Son frère aîné, plus célèbre et moins doué que lui, Brownie McGhee, attrapa la polio dans son enfance.
Pour s'en sortir, le jeune Brownie se construisit une voiturette de bois et confia à son petit frère la tâche de le pousser au moyen d'un bâton.
Granville prit l'habitude de garder le bâton sur lui en permanence, ce qui lui valut le sobriquet de Stick - "Bâton" - McGhee.
Cette histoire est déjà bien intéressante.
Stick commença à jouer de la guitare à l'âge de treize ans environ. Il quitta le lycée au bout d'un an et trouva un boulot chez Eastman Kodak,
où son père était employé. Il quitta cette boîte vers 1940 et s'en alla à Portsmouth (Virginie), puis à New York, où il s'engagea dans l'armée peu
après la déclaration de guerre des Etats-Unis au Japon, en 1941. Chauffeur de camion au sein d'une unité de blanchisserie, il fut blessé dans le
Pacifique. Après avoir servi au Japon et en Corée, il revint chez lui en héros.
En cette qualité, et muni d'une pièce de monnaie, il pouvait utiliser un téléphone public.

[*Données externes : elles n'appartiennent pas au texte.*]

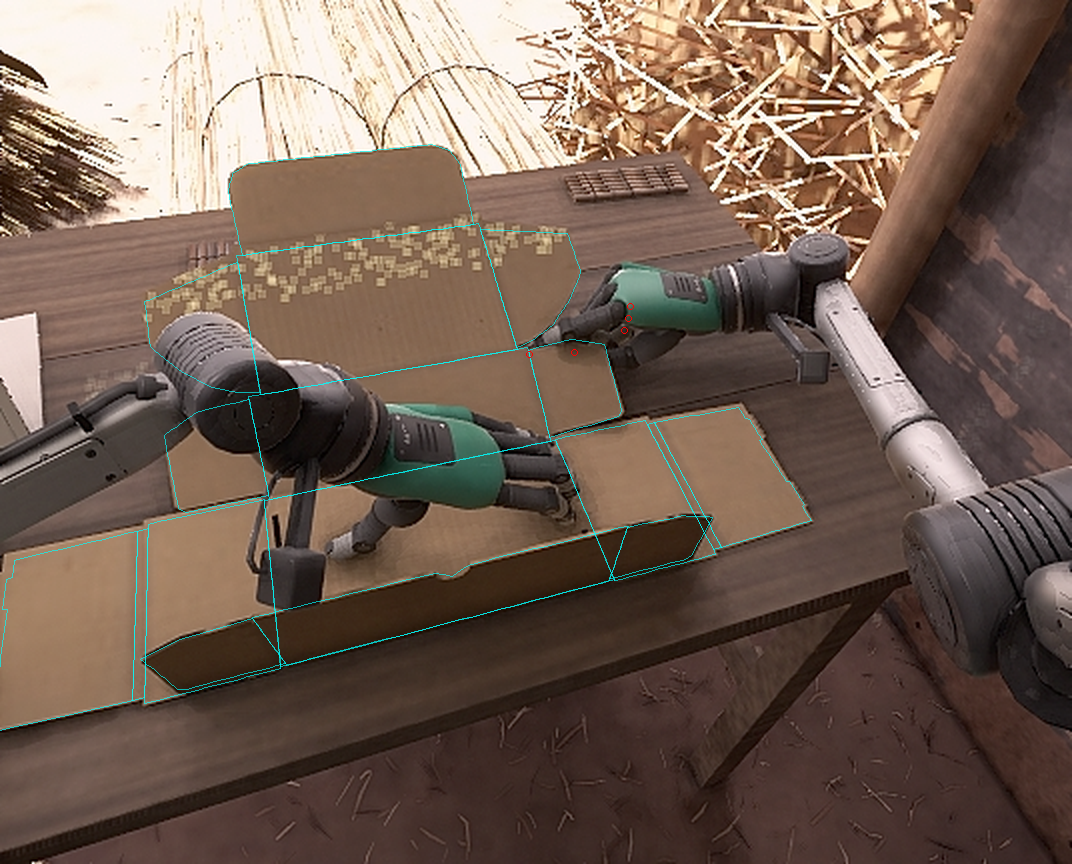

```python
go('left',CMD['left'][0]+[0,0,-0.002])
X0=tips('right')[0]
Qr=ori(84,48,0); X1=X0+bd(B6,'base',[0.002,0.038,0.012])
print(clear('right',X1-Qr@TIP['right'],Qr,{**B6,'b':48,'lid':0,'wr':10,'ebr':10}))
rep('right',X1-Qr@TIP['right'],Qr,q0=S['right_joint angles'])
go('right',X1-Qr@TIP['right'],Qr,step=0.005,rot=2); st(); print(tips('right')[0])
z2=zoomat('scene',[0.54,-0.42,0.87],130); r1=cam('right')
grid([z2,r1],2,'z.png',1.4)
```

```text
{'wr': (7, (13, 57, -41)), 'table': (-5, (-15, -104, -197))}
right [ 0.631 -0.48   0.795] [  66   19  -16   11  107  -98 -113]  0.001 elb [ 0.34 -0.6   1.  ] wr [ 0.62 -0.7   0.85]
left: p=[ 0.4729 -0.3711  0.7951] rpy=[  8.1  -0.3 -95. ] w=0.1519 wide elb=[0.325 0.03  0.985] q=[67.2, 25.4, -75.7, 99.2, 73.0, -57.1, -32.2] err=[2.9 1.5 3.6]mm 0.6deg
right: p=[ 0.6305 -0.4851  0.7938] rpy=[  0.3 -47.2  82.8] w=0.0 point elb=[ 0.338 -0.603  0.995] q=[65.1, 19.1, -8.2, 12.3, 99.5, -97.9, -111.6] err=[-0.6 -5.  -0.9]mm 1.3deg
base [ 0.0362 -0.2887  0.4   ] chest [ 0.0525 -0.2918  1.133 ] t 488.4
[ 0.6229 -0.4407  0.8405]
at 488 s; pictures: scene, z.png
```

Dans l'armée, les copains de boisson de Stick - des gens de couleur comme lui - chantaient une chanson, les soirs de beuverie, quand ils étaient
au comble de l'excitation :
Drinkin' thar mess is our delight..................................Boire cette saloperie, c'est nôtre plaisir
And when we get drunk, start fightin' all night................Et quand on est bourrés, on se bagarre toute la nuit
Knockin' out windows and tearin' down doors,.................On brise les fenêtres ,on démolit les portes
Drinkin' half-gallons and callin' for more........................On boit un gallon et on en redemande
Drinkin' wine, morherfucker, drinkin' wine !Goddam ! .......On boit du vin :colere: , on boit du vin ! Putain !
Drinkin' wine,motherfucker, drinkin'wine ! Goddam ! ........On boit du vin :colere: , on boit du vin ! Putain !
Drinkin' wine, motherfucker, drinkin'wine !Goddam !.........On boit du vin :colere: , on boit du vin ! Putain !
Pass that bottle to me!.............................................Passe moi cette bouteille !
Et ainsi de suite. Après la guerre, en 1946, Stick et son frère Brownie (qui faisait des disques depuis 1944) s'associèrent pour graver une version
de cette délicate chanson à boire destinée à la firme Harlem, filiale de Southern Records dont le siège se trouvait au 1823, Cottage Grove Avenue,
à Chicago. Ils atténuèrent quelque peu les paroles en intitulant la chanson Drinkin'wine, Spo-Dee-0-Dee. (Sam Theard, comédien noir et co-auteur
de Let the good times roll -"Laisse le bon temps rouler" -, utilisait ce pseudonyme depuis les années trente quand il se produisait sur scène et avait
enregistré un disque intitulé Spo-Dee-0-Dee chez Vocalion en 1937.)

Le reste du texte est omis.